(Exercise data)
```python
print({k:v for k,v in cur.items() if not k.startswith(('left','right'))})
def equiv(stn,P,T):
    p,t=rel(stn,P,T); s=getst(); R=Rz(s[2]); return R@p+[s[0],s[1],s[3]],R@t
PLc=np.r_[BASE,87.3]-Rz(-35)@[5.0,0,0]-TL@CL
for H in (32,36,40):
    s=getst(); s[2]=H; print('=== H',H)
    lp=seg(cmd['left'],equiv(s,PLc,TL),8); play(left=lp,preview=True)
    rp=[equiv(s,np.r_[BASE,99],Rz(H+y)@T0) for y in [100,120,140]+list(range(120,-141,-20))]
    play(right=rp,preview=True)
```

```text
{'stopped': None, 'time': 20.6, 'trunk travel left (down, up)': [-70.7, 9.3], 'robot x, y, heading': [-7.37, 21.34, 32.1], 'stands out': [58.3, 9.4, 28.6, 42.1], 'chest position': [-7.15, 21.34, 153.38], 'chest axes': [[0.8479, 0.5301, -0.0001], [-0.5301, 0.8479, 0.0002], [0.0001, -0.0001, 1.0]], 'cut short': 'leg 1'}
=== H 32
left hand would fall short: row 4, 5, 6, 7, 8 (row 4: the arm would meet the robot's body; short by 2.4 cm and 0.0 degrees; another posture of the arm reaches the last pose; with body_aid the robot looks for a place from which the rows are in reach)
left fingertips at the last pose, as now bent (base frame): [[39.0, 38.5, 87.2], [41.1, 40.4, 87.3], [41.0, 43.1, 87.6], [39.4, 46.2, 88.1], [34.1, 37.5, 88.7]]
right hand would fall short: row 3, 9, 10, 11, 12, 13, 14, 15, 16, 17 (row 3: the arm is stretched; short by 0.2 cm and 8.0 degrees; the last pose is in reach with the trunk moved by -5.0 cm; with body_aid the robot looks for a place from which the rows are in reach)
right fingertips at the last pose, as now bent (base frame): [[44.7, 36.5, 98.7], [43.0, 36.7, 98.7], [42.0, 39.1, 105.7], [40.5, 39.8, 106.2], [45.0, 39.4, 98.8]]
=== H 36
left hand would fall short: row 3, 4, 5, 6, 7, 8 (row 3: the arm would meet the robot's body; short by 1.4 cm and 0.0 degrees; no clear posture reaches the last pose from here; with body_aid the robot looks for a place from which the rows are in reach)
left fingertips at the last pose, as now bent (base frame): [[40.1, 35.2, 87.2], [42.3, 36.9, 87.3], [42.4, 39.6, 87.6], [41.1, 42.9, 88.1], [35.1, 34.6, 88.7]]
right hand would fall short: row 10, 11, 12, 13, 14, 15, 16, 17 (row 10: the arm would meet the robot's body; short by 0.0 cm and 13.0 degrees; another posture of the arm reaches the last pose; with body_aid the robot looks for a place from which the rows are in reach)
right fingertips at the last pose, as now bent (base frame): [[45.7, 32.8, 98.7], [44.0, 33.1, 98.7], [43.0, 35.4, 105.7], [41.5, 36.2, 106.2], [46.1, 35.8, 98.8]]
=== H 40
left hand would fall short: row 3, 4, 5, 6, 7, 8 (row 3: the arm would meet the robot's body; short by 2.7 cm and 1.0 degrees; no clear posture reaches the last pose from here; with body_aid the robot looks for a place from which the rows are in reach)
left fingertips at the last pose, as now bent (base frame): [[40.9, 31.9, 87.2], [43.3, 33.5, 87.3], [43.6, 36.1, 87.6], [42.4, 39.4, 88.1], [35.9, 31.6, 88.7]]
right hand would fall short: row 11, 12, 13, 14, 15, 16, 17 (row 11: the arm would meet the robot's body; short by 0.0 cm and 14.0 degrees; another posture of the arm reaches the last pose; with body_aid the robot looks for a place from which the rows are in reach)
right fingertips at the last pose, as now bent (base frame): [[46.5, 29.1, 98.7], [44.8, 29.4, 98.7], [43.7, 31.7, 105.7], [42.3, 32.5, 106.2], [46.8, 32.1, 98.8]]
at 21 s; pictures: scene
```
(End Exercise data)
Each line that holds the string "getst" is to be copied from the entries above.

    p,t=rel(stn,P,T); s=getst(); R=Rz(s[2]); return R@p+[s[0],s[1],s[3]],R@t
    s=getst(); s[2]=H; print('=== H',H)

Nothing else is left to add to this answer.